Como foi a sua primeira vez com a Patti Smith?
Foi média. Acho que não nos conquistamos de cara. A segunda sim é que foi boa.
Eu escutei Patti quando era adolescente, mas não bateu. Acho que não entendi. Eu era adolescente, né? Em termos de rock, tava mais interessado em ver o Mick Jagger rebolando ou a Debbie Harry fazendo passinhos de dança e a Patti parecia estranha e profunda demais, então ela ficou no ali no canto.
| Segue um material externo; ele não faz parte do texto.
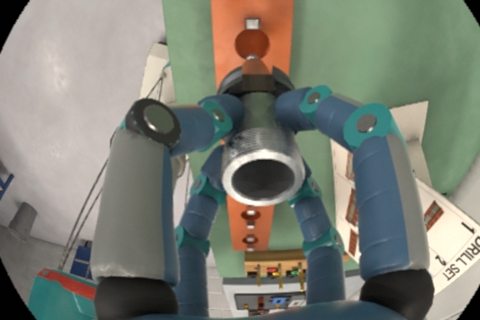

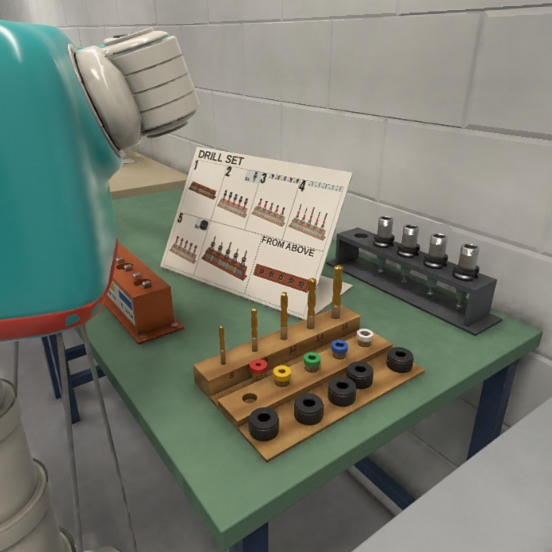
Mas em 2010, nos reencontramos quando li Só Garotos. E aí sim um mar de ideias, sensibilidades, poesias, e identificações foram possíveis. Foi só então que eu voltei aos discos e saquei o que era aquilo.

E quem teve a idéia de fazer um show em homenagem a ela?
Meu namorado. Ele sabe o quanto eu sou apegado ao trabalho da Patti e o quanto ela vem influenciando meu trabalho, não diretamente musical, mas de forma conceitual. Um dia ele falou “quando é que você vai fazer um show sobre isso?” e me deu esse click: é agora!
Desde Estrela Decadente eu venho estudando ensaios e poemas e peças de teatro que ela escreveu e baseando alguns conceitos, ou personagens no meu trabalho. O próprio Joe Dallesandro, que aparece na introdução do meu disco RnR Sugar Darling, me foi ‘apresentado’ pelo Só garotos. Segundo o livro, ele era um “role model” para o Robert Mapplethorpe. De certa forma era tudo que ele queria ser e representar para entrar no mundo do Warhol, então ele seguia todos os passos do Joe. Frequentava os mesmos lugares, faziam michê juntos pelas ruas de NY… Os anjos sujos e com bocas de cowboy que o Joe cita na abertura do meu disco, são eles. E foram ideias que surgiram da peça Cowboy Mouth da Patti com o Sam Shepard.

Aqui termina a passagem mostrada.